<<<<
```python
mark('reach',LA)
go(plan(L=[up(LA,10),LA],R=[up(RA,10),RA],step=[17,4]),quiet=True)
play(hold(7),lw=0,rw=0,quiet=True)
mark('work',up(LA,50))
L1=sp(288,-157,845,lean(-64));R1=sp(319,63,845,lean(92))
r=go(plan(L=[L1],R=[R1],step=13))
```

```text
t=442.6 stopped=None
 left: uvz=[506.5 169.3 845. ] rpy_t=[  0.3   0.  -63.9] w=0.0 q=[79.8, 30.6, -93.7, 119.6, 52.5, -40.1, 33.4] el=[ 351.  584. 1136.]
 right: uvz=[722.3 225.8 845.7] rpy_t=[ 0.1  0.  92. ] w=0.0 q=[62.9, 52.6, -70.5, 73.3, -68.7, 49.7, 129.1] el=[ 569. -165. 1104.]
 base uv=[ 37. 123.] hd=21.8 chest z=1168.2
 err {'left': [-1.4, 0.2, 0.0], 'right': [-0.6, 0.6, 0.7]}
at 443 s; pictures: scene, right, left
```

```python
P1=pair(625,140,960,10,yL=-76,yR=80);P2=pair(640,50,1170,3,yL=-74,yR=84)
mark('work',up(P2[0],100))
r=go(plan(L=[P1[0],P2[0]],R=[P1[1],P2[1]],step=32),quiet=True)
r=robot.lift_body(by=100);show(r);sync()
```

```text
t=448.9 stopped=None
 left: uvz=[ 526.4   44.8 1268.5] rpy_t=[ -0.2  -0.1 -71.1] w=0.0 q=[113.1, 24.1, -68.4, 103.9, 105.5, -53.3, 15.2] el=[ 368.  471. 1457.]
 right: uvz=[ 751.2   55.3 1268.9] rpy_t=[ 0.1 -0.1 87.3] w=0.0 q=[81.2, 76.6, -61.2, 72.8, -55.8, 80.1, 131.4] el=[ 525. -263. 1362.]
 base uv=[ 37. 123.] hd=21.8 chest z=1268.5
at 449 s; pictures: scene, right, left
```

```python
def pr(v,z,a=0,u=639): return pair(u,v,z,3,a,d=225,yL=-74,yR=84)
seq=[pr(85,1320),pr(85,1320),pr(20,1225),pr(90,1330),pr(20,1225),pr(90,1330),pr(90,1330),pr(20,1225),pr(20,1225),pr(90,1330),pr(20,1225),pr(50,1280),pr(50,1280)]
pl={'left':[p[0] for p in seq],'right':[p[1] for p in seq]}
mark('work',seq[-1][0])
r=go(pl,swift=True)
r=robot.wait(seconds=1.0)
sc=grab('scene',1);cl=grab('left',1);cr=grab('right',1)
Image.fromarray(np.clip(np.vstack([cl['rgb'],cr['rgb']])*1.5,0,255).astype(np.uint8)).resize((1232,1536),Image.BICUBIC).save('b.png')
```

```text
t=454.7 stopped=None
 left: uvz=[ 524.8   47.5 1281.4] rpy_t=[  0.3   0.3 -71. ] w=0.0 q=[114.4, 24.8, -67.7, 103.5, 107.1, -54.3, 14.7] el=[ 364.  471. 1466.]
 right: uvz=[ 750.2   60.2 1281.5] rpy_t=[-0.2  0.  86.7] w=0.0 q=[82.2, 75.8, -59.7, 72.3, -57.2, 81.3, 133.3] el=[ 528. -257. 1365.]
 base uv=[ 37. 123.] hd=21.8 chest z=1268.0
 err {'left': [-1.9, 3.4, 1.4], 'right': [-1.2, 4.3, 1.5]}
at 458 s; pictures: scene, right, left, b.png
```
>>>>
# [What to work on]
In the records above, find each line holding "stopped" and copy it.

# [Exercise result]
t=442.6 stopped=None
t=448.9 stopped=None
t=454.7 stopped=None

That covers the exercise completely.